June 1, 1993
The fall of the Saddam Hussein regime in Iraq has called on lenders to account for their funding decisions as never before. Only two decades ago, the prevailing wisdom held that loans to governments were the least likely to go sour because government guarantees eliminated commercial risk. Dictators, in other words, posed no more or less risk than anyone else.
According to Walter Wriston, the former chairman of Citicorp and a man described as “the intellectual author of overlending to developing countries,” the “country does not go bankrupt . . . Any country, however badly off, will ‘own’ more than it ‘owes.'” A view echoed today in creditors’ attitudes toward Iraq, a potentially rich country and one of the world’s second largest oil reserves.
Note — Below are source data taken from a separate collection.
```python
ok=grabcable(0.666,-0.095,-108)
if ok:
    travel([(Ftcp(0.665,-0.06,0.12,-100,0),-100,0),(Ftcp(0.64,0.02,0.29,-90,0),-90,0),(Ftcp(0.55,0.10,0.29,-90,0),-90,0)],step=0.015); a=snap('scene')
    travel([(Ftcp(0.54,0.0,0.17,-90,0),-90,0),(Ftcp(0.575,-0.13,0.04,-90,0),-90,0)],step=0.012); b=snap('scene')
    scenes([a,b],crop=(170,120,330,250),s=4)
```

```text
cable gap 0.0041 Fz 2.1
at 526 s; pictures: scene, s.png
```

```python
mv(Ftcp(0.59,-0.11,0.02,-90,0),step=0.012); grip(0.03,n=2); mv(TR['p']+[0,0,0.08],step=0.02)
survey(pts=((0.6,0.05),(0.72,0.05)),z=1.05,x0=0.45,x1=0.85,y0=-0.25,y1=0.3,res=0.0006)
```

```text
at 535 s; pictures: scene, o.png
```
During Wriston’s time, this attitude created the moral hazard that led creditors to suspend their normal risk judgment, culminating in the world’s most intractable debt crisis ever.
Today, while campaigners demand the cancellation of debts racked up by dictators like Hussein, who borrowed on the state’s credit card but not for its benefit, the issue of lender culpability is coming to the fore.
Papers such as “Dictatorship, Democracies and the Debt Crisis” written by Arvind K. Jain in 1988 and later published in 1993, were prescient. An associate professor of International Banking and Finance at Concordia University in Canada, Jain argues the concept of agency theory to demonstrate the likelihood of a debt crisis when borrowing decisions are made by corrupt agents, such as dictators, who are not subordinate to the state or accountable to their citizens.
Jain likens the political system of a country to a principal-agent relationship, whereby political leaders act as agents of the population to manage the country’s resources, defining the principal, in this case, as the people. Writes Jain: “Few developing countries can be said to have political systems in which large sections of the principal are able to exercise genuine control over the behaviour of their agents . . . Whatever their route to power, leaders who acquire power without the support of large segments of the population do not feel any need to represent [their] interests.”
The most serious problem in such a relationship Jain warns, is that an agent will have an incentive, as well as opportunities, to allocate resources either for its own benefit, or for the benefit of its supporters. An agent with control of all government resources can appropriate the principal’s wealth either directly by way of corruption or indirectly by reallocating resources to favour its own supporters, he says.
The public can try to control the behaviour of the leaders through legal actions but leaders, on the other hand, can reduce the effectiveness of the public’s control because they, as agents, control all the national resources. The leaders may use the government apparatus to prevent the public from bringing about a change, violent or otherwise, of the leadership.
When the agent is a dictator, Jain says “the absolute income of the agent rises with the level of borrowings. In this situation, the constraints on the agent’s behaviour will come only from the creditors.”
A force of logic reinforced by the Doctrine of Odious Debts, shaped by legal scholar Alexander Sack more than 70 years ago, when he argued that creditors who extended loans to despotic powers without regard for the interests of the borrowing nation, in the knowledge that these funds would not be used for the benefit of the state, had committed a hostile act against the people and their claim to repayment, therefore, would be legally unenforceable.
In his analysis, Jain shows that “from the perspective of the external creditors, democracies are to be preferred to dictatorships.” Years later, Iraq proves his point.